I don't know that there's a good use case for this. For floating addition, tree-based summation can greatly reduce total roundoff error, but that's not true of floating multiplication.

The advantage for prod(range(2, 50001)) doesn't really stem from turning it into a tree reduction, but instead for that specific input sequence "the tree" happens to do a decent job of keeping multiplicands more-or-less balanced in size (bit length), which eventually allows Karatsuba multiplication to come into play. If CPython didn't implement Karatsuba multiplication, tree reduction wouldn't improve speed: if the inputs are in sequence xs, regardless how school-book multiplication is grouped, or rearranged, the time needed is proportional to

    sum(a * b for a, b in combinations([x.bit_length() for x in xs], 2))

So if the real point is to speed large products of integers, a different approach is wanted: keep track of intermediate products' bit lengths, and at each step strive to multiply partial products near the same length.
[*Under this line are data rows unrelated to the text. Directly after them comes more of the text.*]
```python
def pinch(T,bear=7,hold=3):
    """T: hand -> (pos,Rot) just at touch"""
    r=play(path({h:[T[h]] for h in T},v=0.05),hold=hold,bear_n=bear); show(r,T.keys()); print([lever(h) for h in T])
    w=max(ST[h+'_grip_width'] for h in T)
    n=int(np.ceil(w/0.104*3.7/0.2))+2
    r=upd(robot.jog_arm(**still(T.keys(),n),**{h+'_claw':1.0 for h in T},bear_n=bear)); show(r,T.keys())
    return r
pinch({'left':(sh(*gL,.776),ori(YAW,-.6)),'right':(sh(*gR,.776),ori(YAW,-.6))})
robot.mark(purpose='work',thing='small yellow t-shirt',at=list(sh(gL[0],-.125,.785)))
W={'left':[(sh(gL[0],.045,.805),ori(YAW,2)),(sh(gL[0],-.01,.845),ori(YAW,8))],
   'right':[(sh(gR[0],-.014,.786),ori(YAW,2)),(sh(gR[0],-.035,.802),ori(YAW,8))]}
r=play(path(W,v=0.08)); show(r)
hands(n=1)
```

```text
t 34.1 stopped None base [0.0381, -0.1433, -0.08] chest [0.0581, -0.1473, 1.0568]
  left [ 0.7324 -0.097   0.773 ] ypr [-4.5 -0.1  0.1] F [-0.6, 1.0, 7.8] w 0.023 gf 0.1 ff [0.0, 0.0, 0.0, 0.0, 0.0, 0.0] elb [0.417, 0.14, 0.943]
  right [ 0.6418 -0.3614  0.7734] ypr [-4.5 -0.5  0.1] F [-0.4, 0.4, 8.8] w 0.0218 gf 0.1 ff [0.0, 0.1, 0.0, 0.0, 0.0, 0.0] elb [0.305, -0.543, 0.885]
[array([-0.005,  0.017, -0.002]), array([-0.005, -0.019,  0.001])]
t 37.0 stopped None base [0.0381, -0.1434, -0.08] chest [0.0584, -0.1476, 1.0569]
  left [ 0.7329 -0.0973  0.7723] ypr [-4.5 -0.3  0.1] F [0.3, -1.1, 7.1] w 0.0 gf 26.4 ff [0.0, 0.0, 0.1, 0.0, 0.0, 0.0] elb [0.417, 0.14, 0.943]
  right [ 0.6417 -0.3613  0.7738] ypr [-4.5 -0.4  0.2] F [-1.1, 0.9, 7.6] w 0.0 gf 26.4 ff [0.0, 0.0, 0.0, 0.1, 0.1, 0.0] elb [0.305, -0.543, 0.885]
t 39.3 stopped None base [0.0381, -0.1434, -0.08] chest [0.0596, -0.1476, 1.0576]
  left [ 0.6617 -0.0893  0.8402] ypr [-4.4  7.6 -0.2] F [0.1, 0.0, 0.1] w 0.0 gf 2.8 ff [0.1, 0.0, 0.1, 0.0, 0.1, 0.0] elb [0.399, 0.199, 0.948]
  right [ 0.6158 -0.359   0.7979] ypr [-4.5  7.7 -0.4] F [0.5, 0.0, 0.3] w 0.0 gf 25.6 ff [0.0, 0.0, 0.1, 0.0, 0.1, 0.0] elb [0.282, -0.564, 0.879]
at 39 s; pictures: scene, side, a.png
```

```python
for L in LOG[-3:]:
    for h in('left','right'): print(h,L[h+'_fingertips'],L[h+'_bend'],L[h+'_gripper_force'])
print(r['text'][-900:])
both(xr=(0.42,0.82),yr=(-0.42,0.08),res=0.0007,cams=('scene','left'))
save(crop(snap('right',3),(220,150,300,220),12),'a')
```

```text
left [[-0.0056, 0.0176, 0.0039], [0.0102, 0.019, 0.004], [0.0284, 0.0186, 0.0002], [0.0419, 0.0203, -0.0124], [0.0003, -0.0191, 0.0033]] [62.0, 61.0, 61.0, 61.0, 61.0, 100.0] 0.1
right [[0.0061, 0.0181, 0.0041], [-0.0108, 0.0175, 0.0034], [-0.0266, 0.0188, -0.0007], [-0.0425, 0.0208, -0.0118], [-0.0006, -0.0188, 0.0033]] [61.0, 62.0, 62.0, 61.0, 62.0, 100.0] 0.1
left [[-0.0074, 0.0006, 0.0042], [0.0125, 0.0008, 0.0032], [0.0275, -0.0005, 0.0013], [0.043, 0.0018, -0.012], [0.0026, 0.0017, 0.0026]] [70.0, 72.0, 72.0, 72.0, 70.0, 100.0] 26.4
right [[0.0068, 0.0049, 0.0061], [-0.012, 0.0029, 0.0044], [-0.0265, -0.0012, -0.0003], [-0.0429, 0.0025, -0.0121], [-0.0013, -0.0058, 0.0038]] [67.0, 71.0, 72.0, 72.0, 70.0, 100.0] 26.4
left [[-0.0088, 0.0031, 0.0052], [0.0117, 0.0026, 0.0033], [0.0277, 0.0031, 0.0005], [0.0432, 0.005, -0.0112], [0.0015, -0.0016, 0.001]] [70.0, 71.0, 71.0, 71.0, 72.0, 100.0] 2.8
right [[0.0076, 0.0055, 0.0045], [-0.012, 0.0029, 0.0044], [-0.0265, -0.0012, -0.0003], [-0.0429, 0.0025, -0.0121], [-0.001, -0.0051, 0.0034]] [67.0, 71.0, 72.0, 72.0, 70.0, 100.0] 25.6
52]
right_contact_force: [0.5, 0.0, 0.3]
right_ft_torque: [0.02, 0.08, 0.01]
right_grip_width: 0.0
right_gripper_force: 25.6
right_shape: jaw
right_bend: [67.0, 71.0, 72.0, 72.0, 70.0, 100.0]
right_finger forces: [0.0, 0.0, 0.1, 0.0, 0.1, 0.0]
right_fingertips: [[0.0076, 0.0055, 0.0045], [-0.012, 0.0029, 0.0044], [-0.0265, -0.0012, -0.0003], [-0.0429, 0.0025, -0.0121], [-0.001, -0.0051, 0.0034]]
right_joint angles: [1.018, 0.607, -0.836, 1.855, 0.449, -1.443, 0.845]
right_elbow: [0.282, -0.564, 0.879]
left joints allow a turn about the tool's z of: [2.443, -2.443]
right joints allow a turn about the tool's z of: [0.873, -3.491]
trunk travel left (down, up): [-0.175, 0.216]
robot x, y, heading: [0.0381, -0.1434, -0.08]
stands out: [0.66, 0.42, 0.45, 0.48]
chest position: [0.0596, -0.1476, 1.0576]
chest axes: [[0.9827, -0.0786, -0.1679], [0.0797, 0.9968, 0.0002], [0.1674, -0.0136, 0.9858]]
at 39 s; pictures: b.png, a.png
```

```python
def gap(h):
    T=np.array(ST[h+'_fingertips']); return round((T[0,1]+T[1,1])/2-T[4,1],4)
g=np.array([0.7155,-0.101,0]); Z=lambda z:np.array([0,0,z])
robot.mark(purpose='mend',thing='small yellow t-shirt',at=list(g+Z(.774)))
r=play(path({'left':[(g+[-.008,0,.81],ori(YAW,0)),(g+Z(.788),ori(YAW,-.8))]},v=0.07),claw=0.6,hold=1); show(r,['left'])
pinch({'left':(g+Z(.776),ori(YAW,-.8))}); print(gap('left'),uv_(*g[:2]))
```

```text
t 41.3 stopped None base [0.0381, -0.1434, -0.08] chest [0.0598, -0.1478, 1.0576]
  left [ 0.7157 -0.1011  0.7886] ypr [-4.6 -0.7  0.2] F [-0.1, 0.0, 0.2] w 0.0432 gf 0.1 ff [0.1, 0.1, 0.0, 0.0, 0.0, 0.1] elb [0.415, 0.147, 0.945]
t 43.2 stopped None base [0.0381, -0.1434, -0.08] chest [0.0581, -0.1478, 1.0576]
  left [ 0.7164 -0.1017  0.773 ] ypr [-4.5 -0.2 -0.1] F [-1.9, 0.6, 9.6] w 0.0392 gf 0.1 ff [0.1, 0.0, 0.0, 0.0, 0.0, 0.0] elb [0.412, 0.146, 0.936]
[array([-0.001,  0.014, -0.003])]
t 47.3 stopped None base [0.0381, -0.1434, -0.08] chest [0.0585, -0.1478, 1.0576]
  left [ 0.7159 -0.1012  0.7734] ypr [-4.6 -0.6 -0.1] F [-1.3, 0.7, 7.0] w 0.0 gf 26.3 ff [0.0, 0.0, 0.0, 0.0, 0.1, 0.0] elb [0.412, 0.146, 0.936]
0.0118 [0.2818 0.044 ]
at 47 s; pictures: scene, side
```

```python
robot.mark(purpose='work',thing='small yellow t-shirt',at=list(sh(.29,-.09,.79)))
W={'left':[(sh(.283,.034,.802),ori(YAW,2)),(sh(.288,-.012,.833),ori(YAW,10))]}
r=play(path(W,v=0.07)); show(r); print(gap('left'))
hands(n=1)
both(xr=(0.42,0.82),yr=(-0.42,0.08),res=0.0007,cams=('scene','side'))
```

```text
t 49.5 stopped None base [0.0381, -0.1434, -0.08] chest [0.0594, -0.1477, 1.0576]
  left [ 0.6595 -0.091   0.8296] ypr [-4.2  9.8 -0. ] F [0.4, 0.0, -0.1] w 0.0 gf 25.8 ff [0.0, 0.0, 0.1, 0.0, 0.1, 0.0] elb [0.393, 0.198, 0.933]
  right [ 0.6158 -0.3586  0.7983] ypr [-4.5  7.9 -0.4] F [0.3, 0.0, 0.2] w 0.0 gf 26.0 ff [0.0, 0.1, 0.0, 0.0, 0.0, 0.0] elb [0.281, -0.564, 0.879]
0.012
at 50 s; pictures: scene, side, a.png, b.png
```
This will reliably get Karatsuba into play if possible, and caters too to that Karatsuba is most valuable on multiplicands of the same bit length. When any of that happens from blind tree reduction, it's down to luck.

I've seen decent results from doing that with a fixed, small array A, which (very roughly speaking) combines "the next" integer `i` to multiply with the array entry A[i.bit_length().bit_length()] (and continues that with the new partial product, & so on, until hitting an array slot containing 1).